Actual auto expenses or standard mileage rate? Which business deduction method will cut your taxes more?


Has all the attention given Google's driverless car got you thinking about your auto? If you're a business owner, it could be the perfect vehicle.

It has no steering wheel, accelerator or brake pedal to mess with. You use your smartphone or tablet app to summon the vehicle, set your route, get in and go. Then just sit back and enjoy as the Google machine takes you to your destination.

If it's to a business meeting, you can use the time you otherwise would be driving to polish your presentation. Or you can call your spouse to ask him or her to pick up dinner or the cleaning or the kids. Or you can just relax so you'll be in the best frame of mind for your important professional encounter.

Of course, it will be a while before the Google auto is available on a large scale. And there's no indication yet as to what one will cost.

So for now, all of us who drive for business purposes are stuck with our current technology.

Deducting business travel: Regardless of whether we're driving a high-tech auto like the Google-mobile or our 21st century versions, we still have the tax deduction for business use of our autos.

But sometimes we don't make maximize this tax break.

Business filers generally have a choice in deciding how to deduct their miles, the standard mileage deduction or the write-off using actual auto expenses.

Making the correct choice could mean more tax savings.

Actual auto expenses: As the name indicates, here you keep track of your vehicle's actual expenses -- another reason to have a good business record keeping system.

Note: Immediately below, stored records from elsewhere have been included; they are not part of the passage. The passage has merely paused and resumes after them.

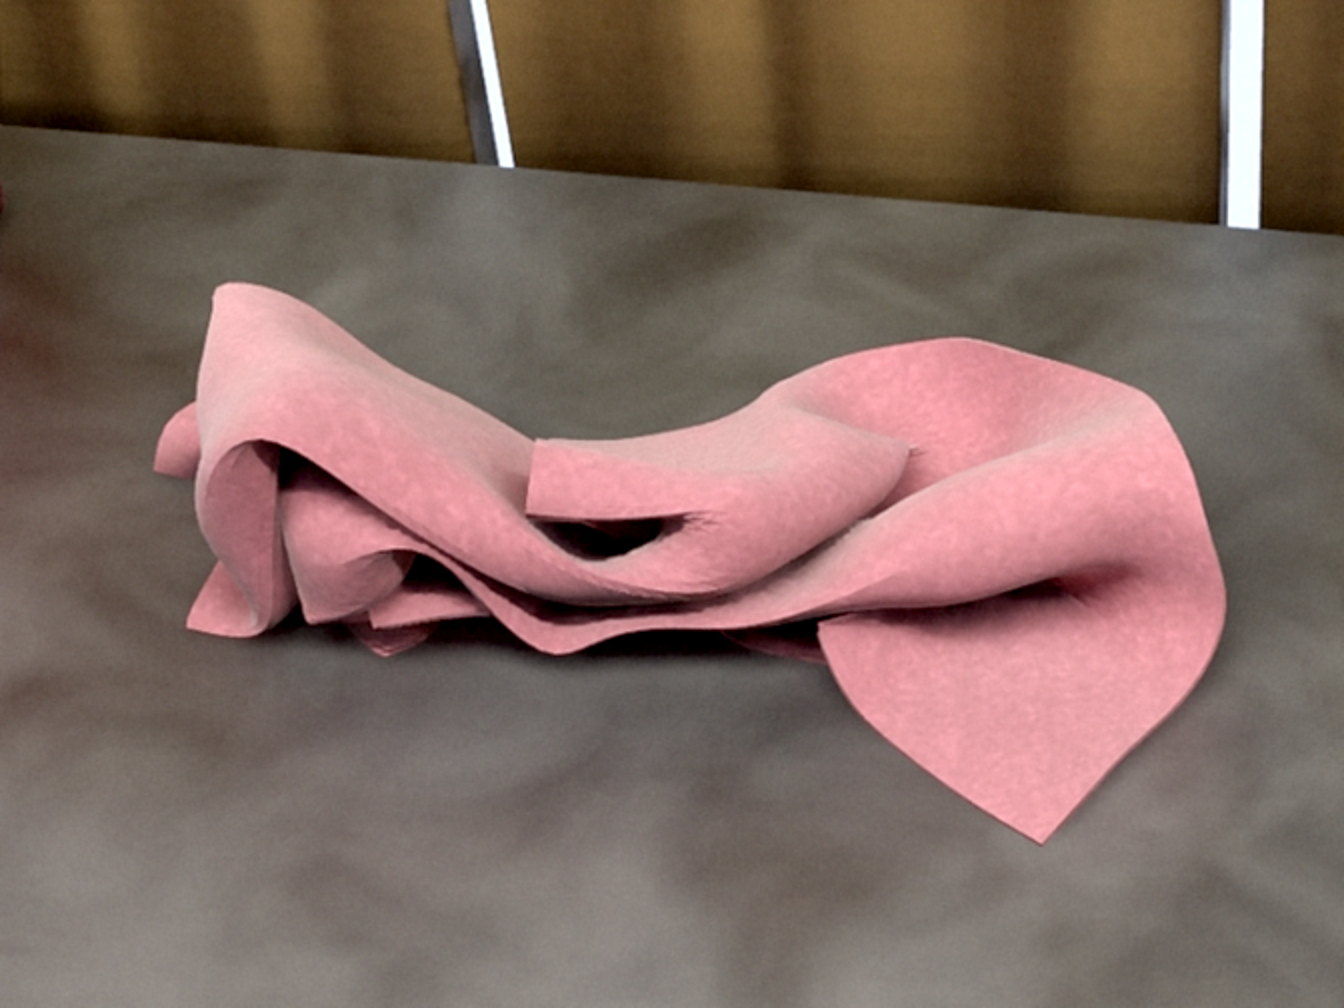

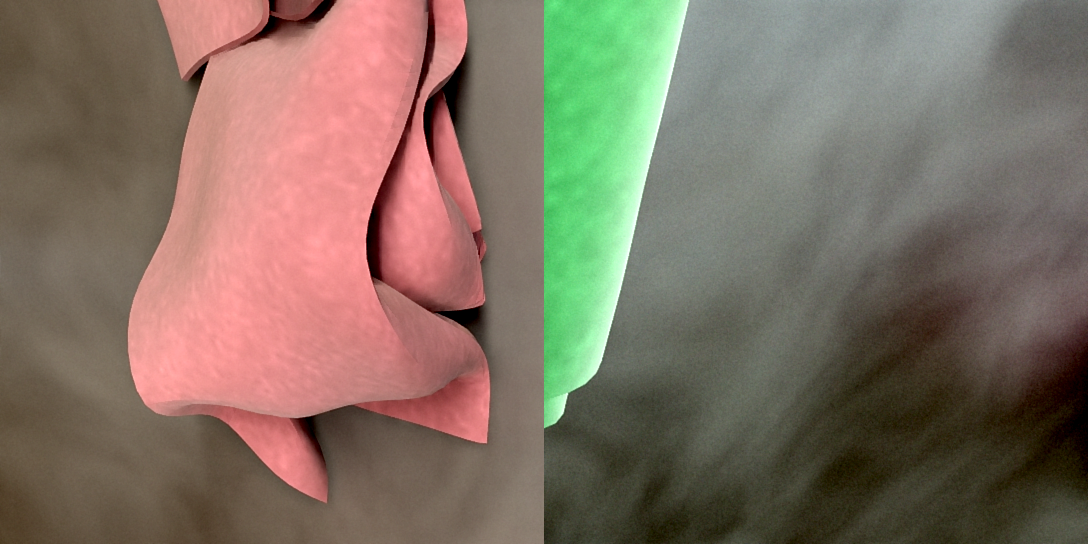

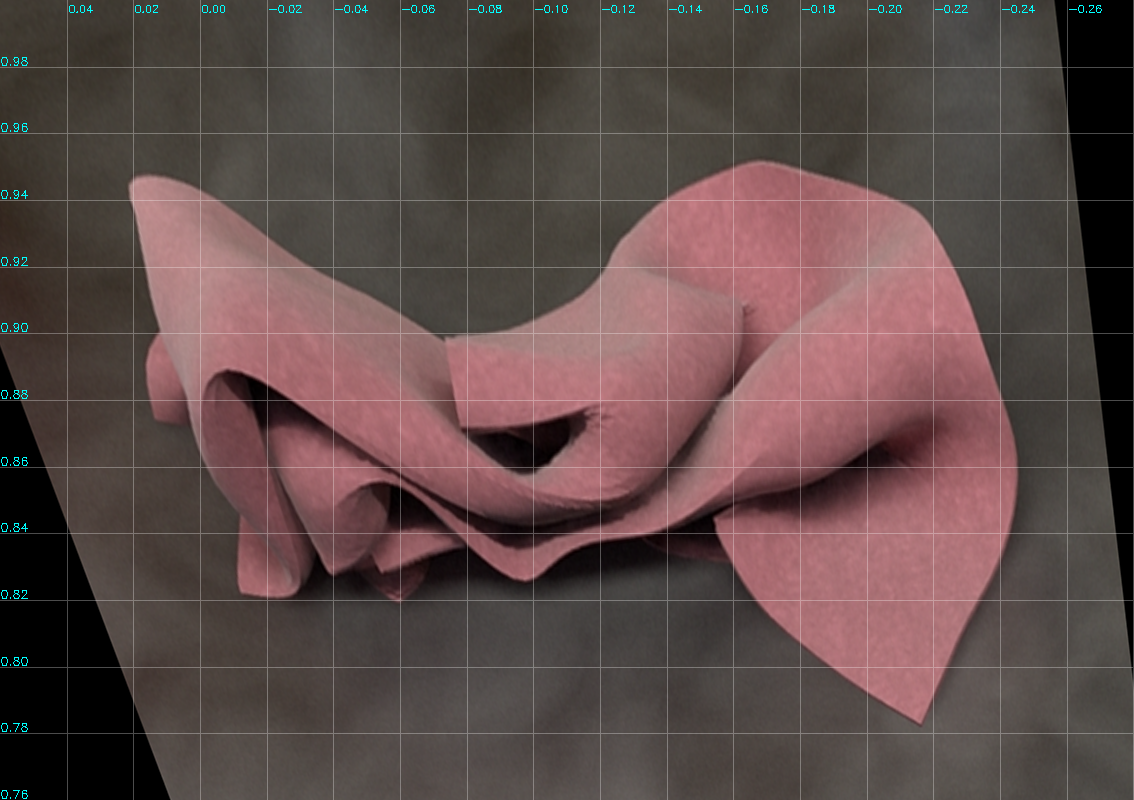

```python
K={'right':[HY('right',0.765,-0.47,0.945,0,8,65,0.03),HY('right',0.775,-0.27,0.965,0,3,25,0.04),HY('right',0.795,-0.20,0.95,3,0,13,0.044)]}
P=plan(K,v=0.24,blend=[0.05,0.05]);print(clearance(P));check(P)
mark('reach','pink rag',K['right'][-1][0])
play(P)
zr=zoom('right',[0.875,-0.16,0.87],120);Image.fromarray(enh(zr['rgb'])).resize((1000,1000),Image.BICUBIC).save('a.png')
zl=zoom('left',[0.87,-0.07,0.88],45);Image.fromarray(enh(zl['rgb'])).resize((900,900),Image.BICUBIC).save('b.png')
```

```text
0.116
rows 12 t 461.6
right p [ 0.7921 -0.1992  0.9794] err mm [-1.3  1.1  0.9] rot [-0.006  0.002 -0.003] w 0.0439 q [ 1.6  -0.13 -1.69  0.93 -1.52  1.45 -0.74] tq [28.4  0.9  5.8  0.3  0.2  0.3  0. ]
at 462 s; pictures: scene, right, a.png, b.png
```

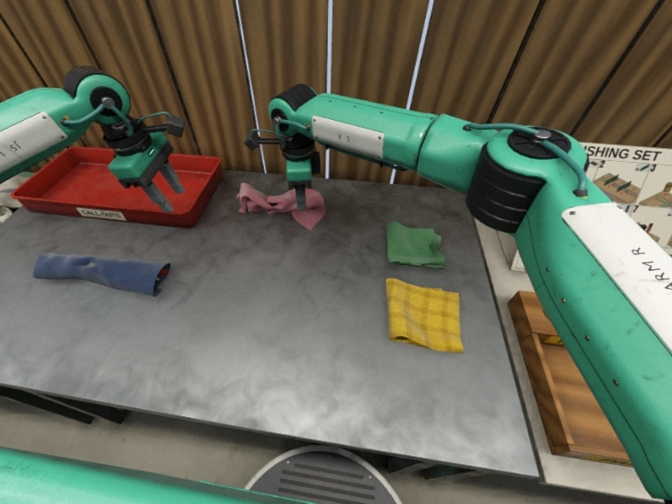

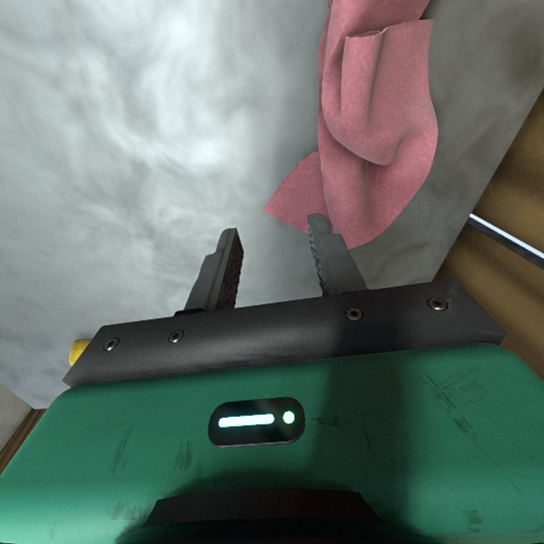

Allowable auto costs include gas, oil, tolls, parking fees, insurance, repairs, registration costs, garage rent, tires, repairs, depreciation or lease payments and, of course, mileage.

If you use your car exclusively for business purposes, add all these up and that's what it costs to use it to do business and what you can deduct.

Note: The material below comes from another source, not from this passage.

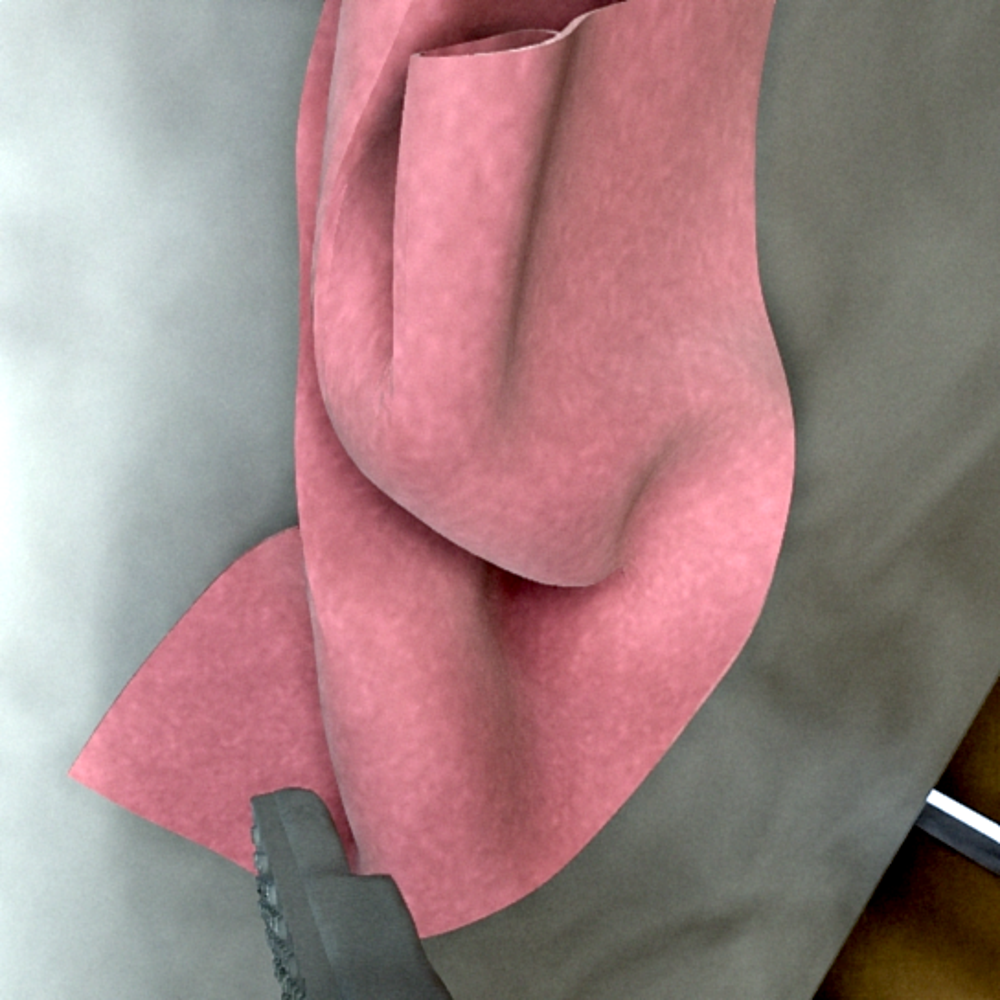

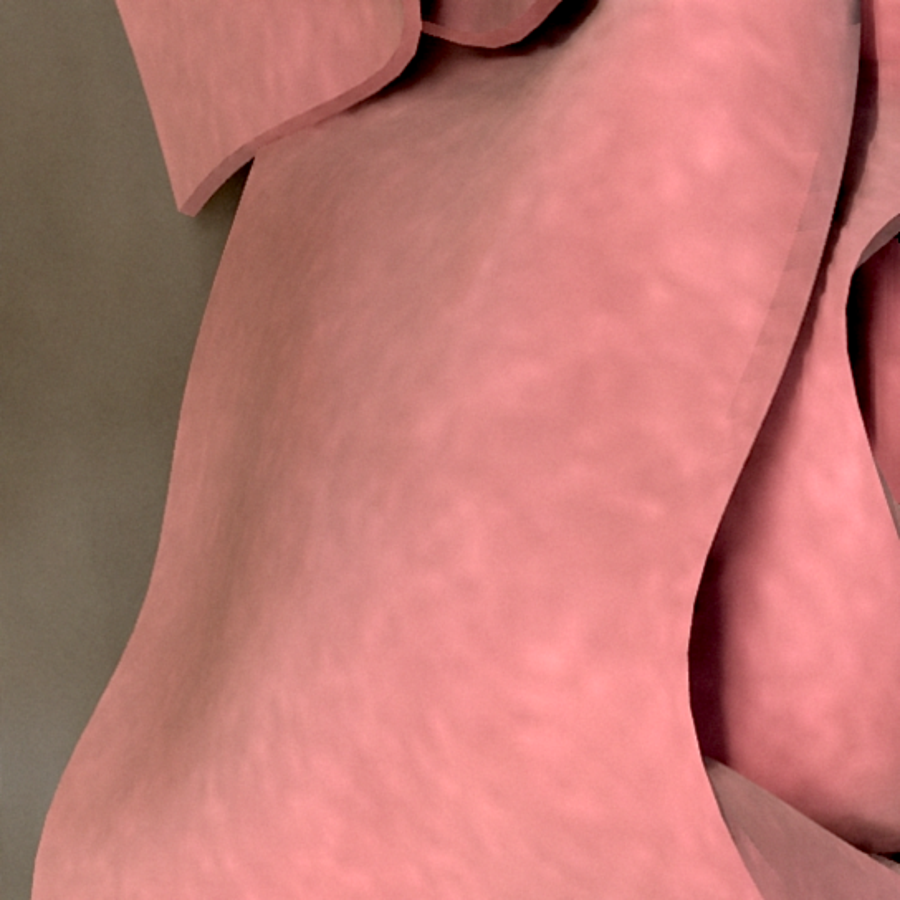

If, however, you use your auto for business and personal driving, you can only deduct the portion related to your work. You must divide your expenses between business and personal use.

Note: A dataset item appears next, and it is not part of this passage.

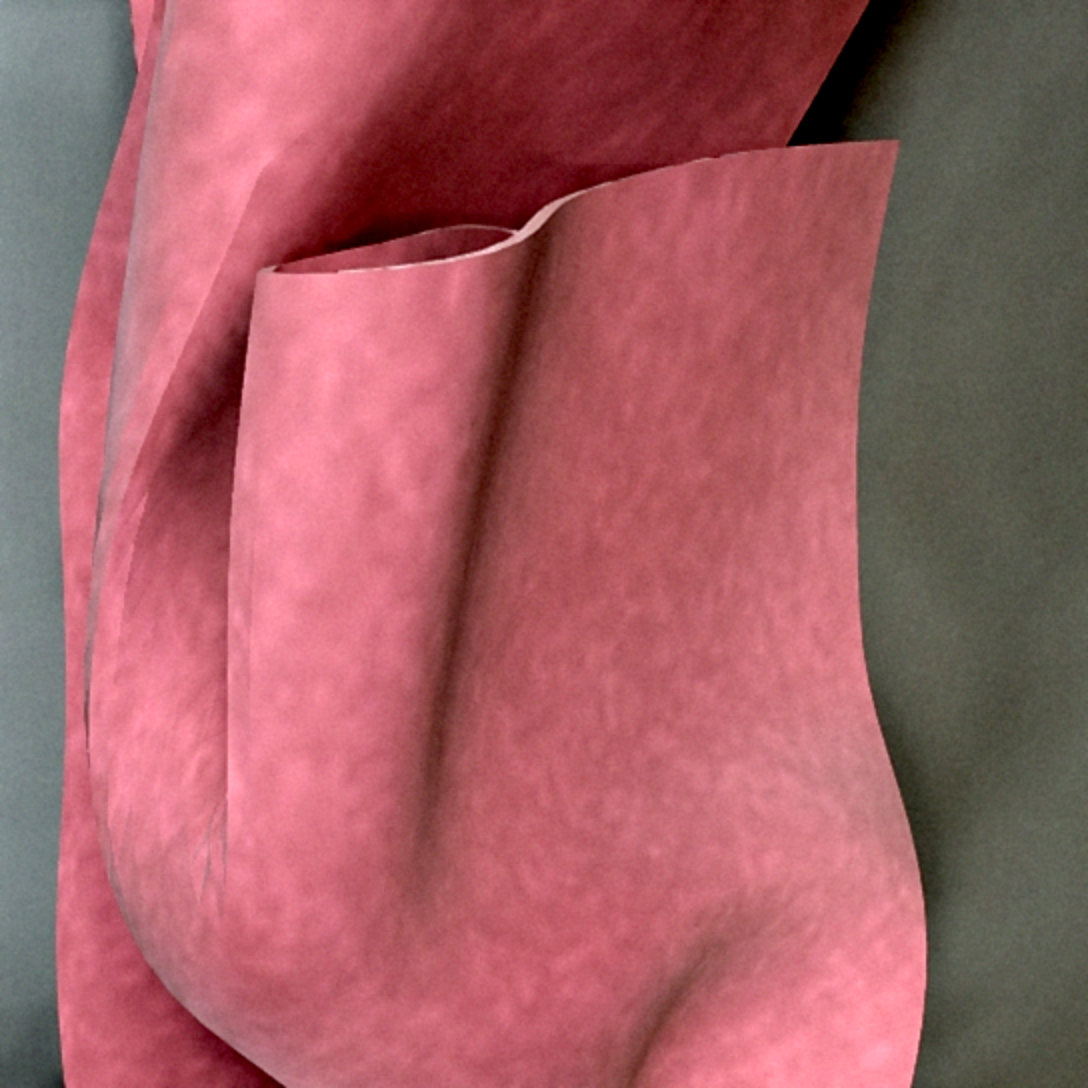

You can do this, says the Internal Revenue Service, based on the miles driven for each purpose. Here's an example:

You drive your car 20,000 miles during the year: 12,000 miles for business and 8,000 miles for personal use. You can claim only 60 percent (12,000 ÷ 20,000) of the cost of operating your car as a business expense.

The percentage also applies to a tax deduction that most of us can't claim any more, auto loan interest.

If you are self-employed, use your car in your business and are paying off a loan on that vehicle, you can deduct that part of the interest expense that represents your business use of the car. In the example above, that's a deduction of 60 percent of the vehicle loan's interest.

Standard mileage method: The other auto expense deduction method, claiming the standard mileage deduction rate, is one that lots of us use because it's easier.

This rate is adjusted annually for miles driven specifically for business. The depreciation component is factored into the rate that the IRS releases each fall.

For 2014 business use of your car, you can claim 56 cents per business mile. Just take all the miles you drove for your job and multiply it by that amount.

Yes, you still have to track your mileage, but don't have to worry about that extraneous auto stuff.

Do, however, hang onto parking and toll receipts. Under the standard mileage rate deduction method you still can add to your deduction amount any parking fees and tolls incurred for business purposes. The IRS makes this exception since these rates tend to vary regionally.

Choose carefully: You need to be a careful and comparative shopper when it comes to deciding which auto deduction method to use.

Many folks automatically think that the more complicated actual expenses method will automatically provide a bigger tax deduction. Not necessarily.

As in other tax situations, you or your tax adviser need to run the numbers -- which means hanging onto to all those auto receipts so you can do the math.

Also note that if this is the first time you're using your car for business, you might want to opt for claiming the standard mileage rate anyway. Why? Because it gives you more choice down the tax road.

If you opt for the actual expenses method initially, you're stuck with it for as long as you use that vehicle. This method might be right for you if you expect several years of depreciating your vehicle will bring down the tax bite. But if that changes, too bad. You're still you're stuck with claiming actual expenses.

If, however you claim the standard mileage rate when your car is first available for business use, you can switch to the actual expenses method later if that's a good move.

But if you started using the standard mileage rate for a leased car, you can't change to the actual auto expenses method during the lease term.

So talk with your tax professional and make the appropriate auto expense deduction choice for your business and your tax situation.

And maybe by the time Google self-driving cars are on all of America's roads, tax reform will be a reality, too, making all the auto deduction issues much easier!